The Story
Werner Israel relaxes into the barber chair, daydreaming. He’s thinking about his pending retirement and move to Victoria, British Columbia, while the hair stylist throws a protective cape over his chest and fastens it behind his neck. A 20-something woman, she’s been cutting his hair for about two years. The shop is in an Edmonton strip mall on 87th Avenue, not far from the University of Alberta where Israel works. He’s just gazing out the window when she draws him out of his thoughts by saying, “So what do you actually teach?”

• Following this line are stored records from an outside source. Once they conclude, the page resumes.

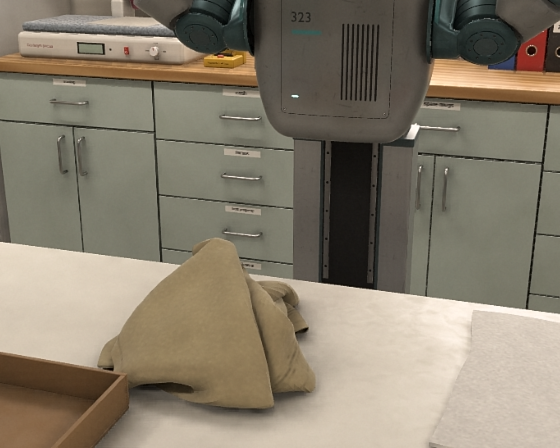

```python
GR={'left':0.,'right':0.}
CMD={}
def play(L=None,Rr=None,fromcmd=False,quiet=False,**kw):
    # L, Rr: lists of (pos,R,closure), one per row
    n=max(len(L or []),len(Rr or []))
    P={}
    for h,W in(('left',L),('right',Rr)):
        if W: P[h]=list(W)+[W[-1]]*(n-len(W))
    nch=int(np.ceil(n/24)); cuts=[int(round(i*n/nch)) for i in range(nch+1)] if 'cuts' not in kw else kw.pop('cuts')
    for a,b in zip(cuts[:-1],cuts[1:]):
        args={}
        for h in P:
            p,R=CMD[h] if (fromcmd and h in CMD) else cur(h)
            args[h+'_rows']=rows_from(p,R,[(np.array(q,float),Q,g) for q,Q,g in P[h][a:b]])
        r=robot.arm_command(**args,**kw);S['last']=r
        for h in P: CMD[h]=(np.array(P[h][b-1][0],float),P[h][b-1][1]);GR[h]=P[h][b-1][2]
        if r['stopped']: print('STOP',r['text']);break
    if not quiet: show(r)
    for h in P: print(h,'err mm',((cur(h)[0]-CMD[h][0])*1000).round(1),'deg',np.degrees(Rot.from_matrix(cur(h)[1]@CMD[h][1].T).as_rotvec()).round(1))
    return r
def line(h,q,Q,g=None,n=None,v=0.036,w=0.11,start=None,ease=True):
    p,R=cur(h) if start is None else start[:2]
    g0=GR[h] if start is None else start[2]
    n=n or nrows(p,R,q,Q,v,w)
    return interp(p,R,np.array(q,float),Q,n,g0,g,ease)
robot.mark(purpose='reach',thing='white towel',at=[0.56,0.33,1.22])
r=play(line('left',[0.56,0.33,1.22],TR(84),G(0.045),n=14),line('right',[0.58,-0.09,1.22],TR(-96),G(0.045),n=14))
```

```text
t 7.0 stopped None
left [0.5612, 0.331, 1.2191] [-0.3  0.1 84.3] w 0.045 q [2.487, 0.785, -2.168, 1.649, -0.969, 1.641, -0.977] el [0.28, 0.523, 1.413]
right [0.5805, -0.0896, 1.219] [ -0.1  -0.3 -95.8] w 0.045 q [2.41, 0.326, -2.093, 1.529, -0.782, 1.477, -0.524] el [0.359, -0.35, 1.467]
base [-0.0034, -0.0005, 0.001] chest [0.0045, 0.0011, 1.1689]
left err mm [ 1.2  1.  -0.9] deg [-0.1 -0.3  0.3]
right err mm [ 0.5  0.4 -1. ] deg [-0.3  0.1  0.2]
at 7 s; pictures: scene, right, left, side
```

Israel teaches cosmology, but he doesn’t answer right away. A few weeks earlier he had been interviewed for a television show, and the interviewer had mistakenly prepared all sorts of questions about makeup and cosmetics. He doesn’t want that to happen again, so he decides to first tell the hairdresser about the difference between cosmology and cosmetology; cosmology has nothing to do with lipstick or eye shadow. He launches into some basic ideas, about how the universe could have come from nothing, about the big bang theory — the idea that a false vacuum state could be the source of the enormous amount of energy that must have come from nowhere to create everything in an instant, and how cosmologists can accurately predict the relative amounts of elements manufactured in that moment of creation.
The hair stylist cuts his hair, listening attentively.

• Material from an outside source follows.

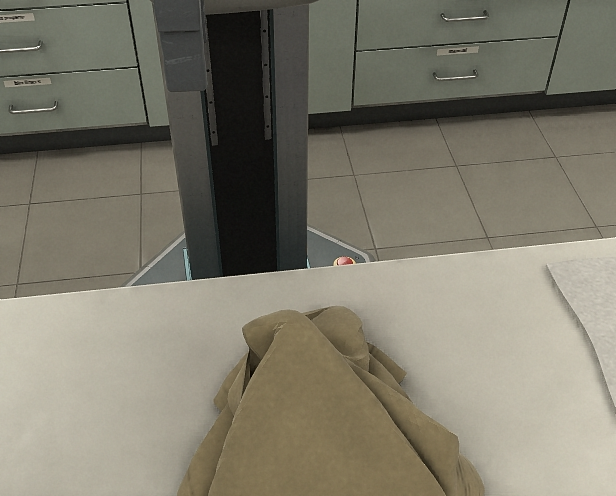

Israel then describes his own research into black holes, how they are these incredibly massive objects with so much gravity that anything near them falls in, even light. He gets carried away as he explains some of his theories about what happens if you fall into a black hole, and he doesn’t even notice that the haircut is over. “I’m terribly sorry if I’ve been boring you with all this physics,” he says, apologetically.
“Oh no, that was absolutely awesome, what you were telling me about cosmosis,” she says.
Israel quietly pays the usual $12 and his customary tip and walks out into the springtime sunshine, wondering about the meaning of this interesting new word the stylist has invented. At least he wasn’t a cosmetologist this time.
As A Young Scientist...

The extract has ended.